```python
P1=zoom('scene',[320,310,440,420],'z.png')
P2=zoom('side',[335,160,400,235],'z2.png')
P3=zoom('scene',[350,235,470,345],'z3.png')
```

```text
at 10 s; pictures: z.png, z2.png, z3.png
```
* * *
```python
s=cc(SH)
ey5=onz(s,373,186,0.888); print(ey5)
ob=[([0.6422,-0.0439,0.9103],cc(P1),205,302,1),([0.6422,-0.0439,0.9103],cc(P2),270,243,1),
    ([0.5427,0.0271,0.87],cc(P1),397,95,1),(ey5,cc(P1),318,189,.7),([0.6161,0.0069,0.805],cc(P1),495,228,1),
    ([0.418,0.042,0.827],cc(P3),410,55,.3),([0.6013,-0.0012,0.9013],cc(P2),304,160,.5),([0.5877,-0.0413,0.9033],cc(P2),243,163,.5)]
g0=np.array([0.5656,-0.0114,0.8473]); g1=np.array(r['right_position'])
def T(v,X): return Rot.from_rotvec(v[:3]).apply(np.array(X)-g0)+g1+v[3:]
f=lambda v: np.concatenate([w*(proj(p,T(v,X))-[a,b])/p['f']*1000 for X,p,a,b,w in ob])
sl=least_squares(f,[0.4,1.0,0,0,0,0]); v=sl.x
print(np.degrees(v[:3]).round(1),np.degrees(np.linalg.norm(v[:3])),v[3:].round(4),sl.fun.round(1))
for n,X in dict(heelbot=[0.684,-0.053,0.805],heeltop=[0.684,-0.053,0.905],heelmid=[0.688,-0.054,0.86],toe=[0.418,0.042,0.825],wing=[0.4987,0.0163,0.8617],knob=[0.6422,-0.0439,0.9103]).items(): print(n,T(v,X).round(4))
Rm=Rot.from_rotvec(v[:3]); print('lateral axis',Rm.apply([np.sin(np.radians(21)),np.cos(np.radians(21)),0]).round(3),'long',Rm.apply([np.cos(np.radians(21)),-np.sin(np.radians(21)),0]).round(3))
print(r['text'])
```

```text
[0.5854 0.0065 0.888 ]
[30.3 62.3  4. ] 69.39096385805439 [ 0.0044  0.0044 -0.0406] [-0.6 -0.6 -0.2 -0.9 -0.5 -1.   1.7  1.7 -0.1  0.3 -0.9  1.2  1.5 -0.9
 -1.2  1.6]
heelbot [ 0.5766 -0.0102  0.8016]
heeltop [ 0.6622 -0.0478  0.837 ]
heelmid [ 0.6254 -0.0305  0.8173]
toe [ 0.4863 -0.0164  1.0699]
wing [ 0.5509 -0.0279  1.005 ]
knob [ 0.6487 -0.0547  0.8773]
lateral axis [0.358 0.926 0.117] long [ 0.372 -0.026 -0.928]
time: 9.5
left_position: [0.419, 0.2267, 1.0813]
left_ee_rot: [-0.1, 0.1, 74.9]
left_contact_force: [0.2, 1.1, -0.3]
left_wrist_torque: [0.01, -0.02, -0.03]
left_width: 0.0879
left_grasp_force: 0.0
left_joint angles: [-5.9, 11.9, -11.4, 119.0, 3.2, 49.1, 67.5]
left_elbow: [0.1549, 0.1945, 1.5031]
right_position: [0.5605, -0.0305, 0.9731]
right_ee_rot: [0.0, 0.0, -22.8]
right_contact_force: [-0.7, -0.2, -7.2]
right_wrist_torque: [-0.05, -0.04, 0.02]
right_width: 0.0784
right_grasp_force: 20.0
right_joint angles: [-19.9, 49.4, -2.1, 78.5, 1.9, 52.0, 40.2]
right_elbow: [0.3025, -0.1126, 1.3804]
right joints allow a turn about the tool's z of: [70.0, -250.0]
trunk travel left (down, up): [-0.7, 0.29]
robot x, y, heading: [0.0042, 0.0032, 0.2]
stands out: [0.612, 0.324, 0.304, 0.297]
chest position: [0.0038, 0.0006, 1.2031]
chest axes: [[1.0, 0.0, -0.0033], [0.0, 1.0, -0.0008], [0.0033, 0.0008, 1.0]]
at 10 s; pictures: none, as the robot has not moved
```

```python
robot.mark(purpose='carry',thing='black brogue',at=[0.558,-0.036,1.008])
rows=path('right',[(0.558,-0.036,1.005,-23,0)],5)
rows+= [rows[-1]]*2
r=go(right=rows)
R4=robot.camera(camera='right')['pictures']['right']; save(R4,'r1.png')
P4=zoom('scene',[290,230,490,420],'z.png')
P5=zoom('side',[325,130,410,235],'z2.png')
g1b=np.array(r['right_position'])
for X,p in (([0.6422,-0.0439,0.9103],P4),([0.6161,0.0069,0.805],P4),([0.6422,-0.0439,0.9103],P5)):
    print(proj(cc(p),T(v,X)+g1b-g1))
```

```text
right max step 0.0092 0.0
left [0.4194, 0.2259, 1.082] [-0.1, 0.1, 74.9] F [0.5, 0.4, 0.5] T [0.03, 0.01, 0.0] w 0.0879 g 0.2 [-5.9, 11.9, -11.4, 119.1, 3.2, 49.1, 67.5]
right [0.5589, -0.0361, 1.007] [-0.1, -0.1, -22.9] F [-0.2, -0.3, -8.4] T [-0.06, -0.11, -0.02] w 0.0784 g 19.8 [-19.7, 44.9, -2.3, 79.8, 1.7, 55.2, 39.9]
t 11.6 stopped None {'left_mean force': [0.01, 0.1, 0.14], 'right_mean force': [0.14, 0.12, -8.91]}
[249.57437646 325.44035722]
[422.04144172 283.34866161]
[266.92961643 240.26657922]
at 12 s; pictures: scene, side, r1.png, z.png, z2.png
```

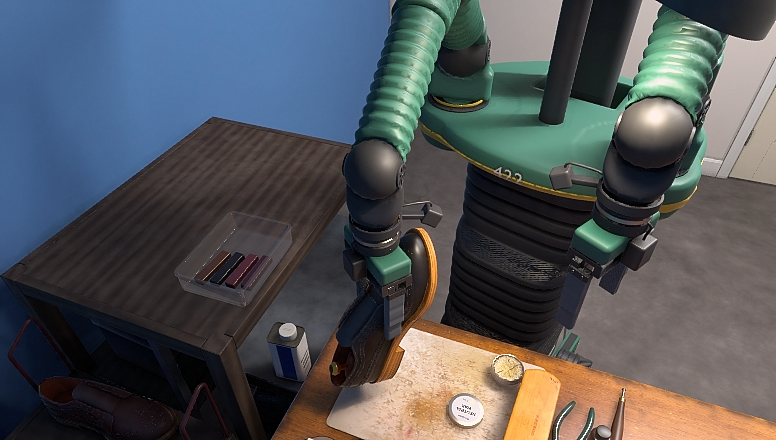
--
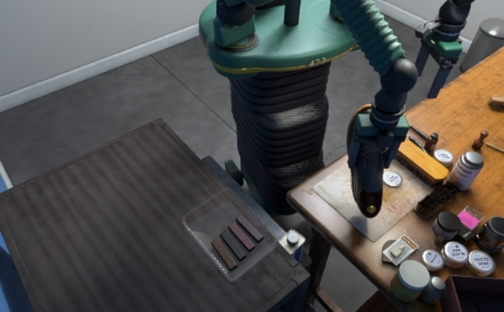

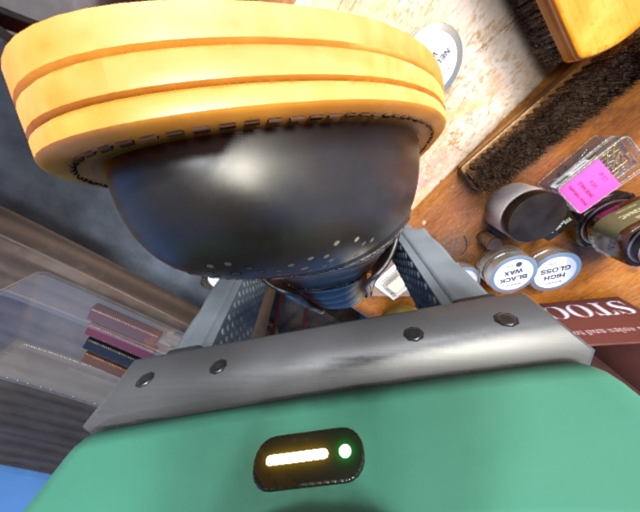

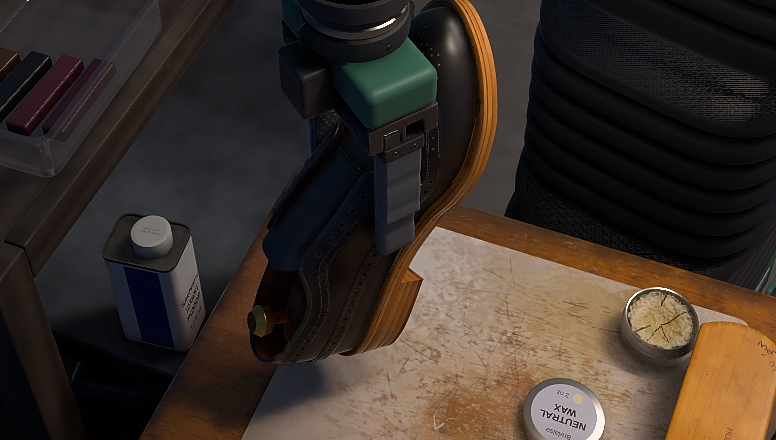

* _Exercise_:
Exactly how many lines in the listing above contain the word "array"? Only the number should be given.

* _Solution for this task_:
3